The PC version of Halo Wars 2 naturally offers more customization when it comes to controls, as well as a greater array of choices when it comes to the visuals. But according to the developers, the two versions of the game are largely the same otherwise. “With very few exceptions, everything you can do on the PC you can do on console,” says Jensen. Nicholson adds, “The differences between the PC and the Xbox aren’t so worrying as the initial perception may lead you to believe.”

What is different, though, is the perception of players on each platform. One thing that the original Halo Wars did was introduce a new group of people to RTS games. By nature of releasing on a console and being part of a massive franchise like Halo, the game served as an excellent entry point for the often complex and intimidating world of real-time strategy. That’s not the case on PC, where RTS games have been a platform staple since the 1990s. That being the case, Halo Wars 2 is attempting to reach two very different audiences at the same time.

Halo Wars 2

One of the ways the developers have tried to get around this is by introducing a number of modes aimed at different kinds of players. In addition to a robust, CG-laden single-player campaign, Halo Wars 2 also includes a range of multiplayer modes. There are traditional options like competitive deathmatch, with games that can last two hours at high-level play, as well as the all-new Hearthstone-inspired “blitz” mode, with matches that can be completed in under 10 minutes. “Our PC audience tends to have a different kind of appetite for the depth of strategy that they want,” Jensen explains.

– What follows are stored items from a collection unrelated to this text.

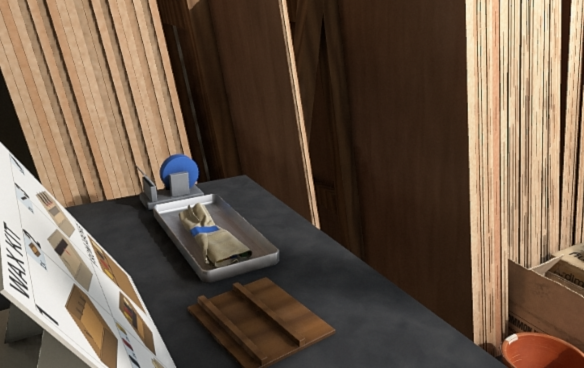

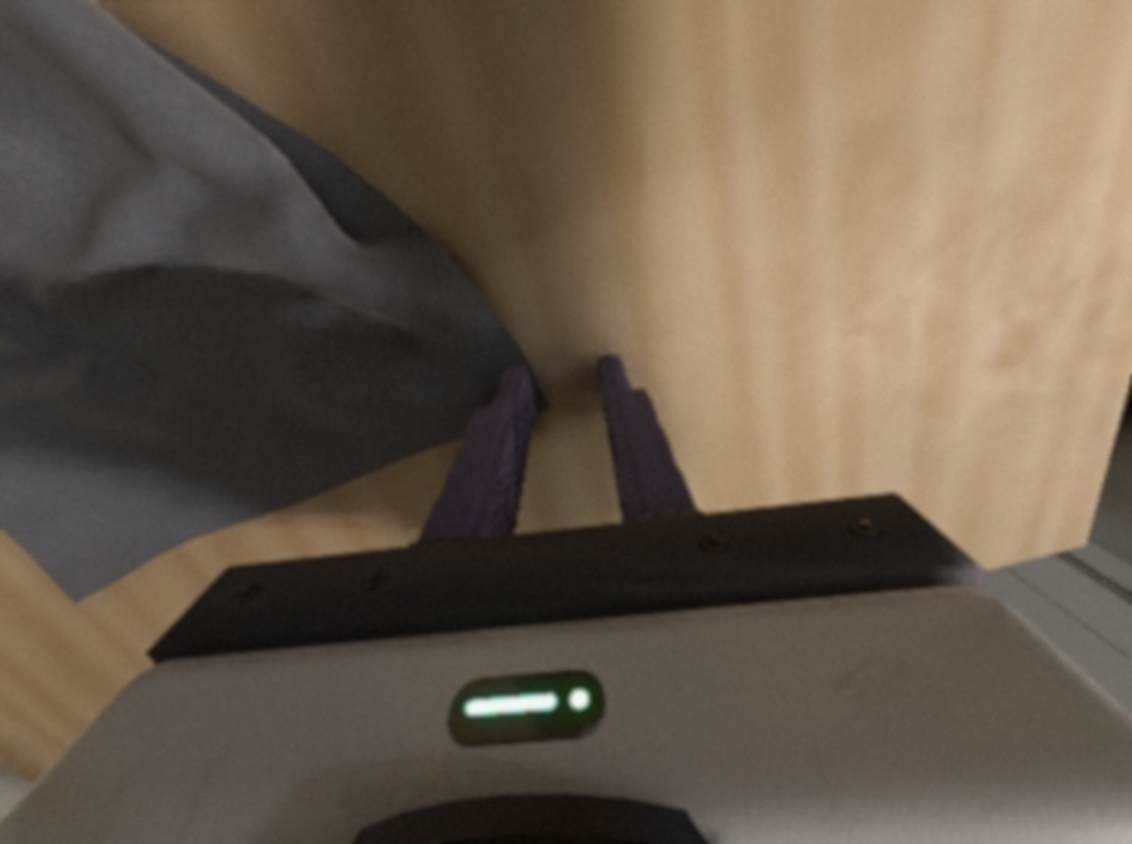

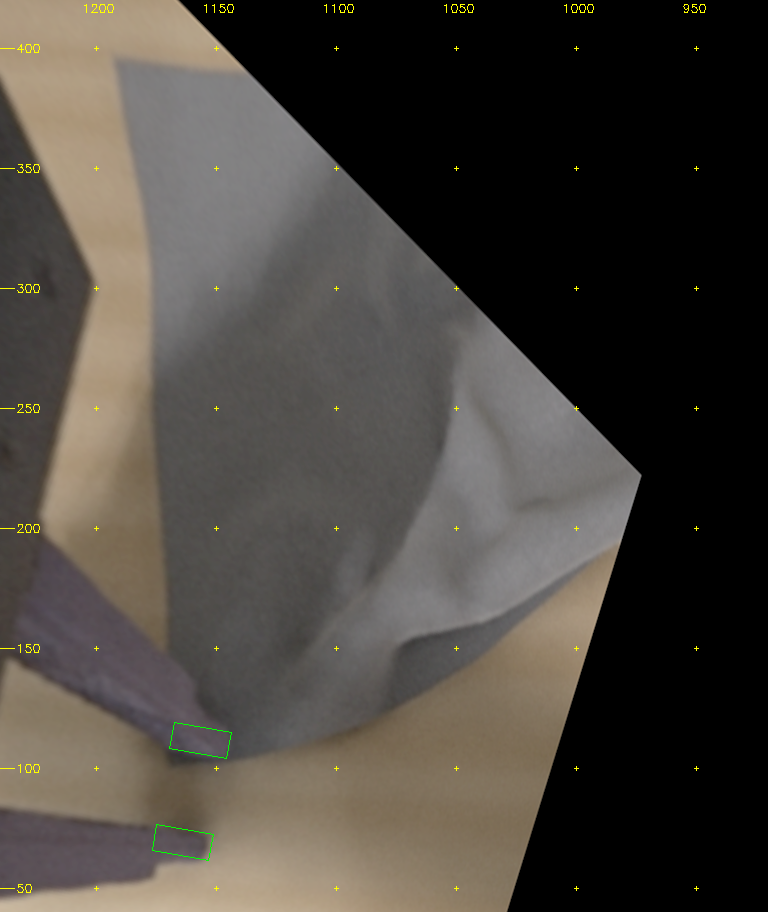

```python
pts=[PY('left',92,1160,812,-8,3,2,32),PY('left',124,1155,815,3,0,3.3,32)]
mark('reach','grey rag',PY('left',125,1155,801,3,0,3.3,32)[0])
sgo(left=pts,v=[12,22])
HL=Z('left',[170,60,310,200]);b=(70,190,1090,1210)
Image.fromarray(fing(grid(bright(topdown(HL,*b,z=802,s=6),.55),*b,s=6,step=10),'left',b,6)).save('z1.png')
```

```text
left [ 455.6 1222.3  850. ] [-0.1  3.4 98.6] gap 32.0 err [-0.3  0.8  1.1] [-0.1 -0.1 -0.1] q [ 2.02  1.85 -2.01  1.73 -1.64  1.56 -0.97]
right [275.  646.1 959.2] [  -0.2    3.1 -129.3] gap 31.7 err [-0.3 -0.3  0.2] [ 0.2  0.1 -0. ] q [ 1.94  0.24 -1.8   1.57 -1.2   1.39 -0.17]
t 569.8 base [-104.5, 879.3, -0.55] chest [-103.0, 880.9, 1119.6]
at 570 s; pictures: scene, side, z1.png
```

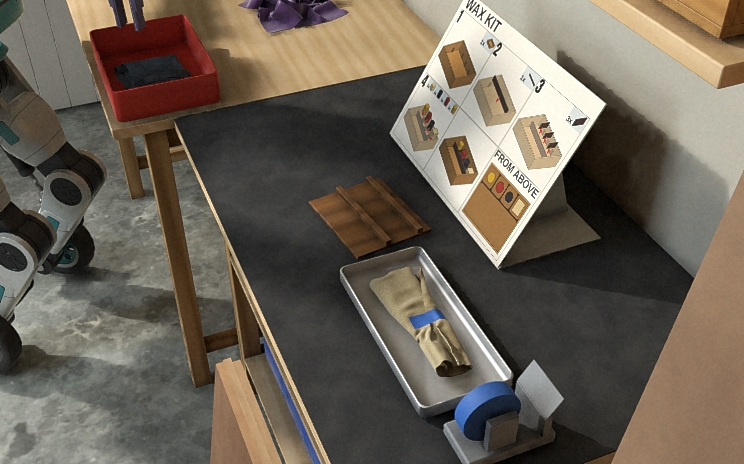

“The RTS genre has morphed into something different.”

Halo Wars 2 is launching eight years after the original, and strategy games have changed a lot in that time. RTS games are no longer the biggest game in town; instead, millions of players have moved on to competitive team-based titles like Dota 2 and League of Legends. Aside from the enduring StarCraft II, which originally launched back in 2010, the majority of RTS games have become comparatively niche.

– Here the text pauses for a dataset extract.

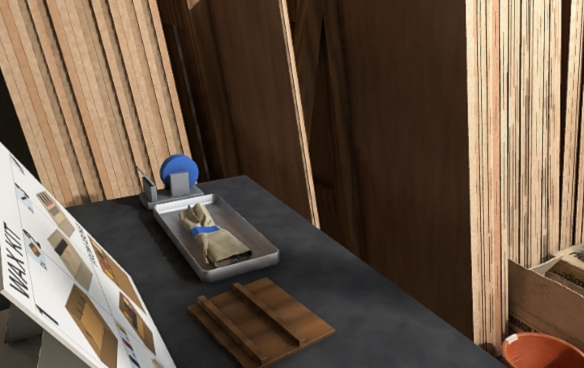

Halo Wars 2 includes a number of changes designed to appeal to multiple players on different platforms, and its creators are hoping these adjustments will help restore real-time strategy to its former glory. “The RTS genre has morphed into something different,” says Nicholson. “So what we wanted to do was bring back a Halo Wars, but also make it contemporary and fit in with the way that people are playing games today.”

Halo Wars 2 launches February 21st on Xbox One and PC.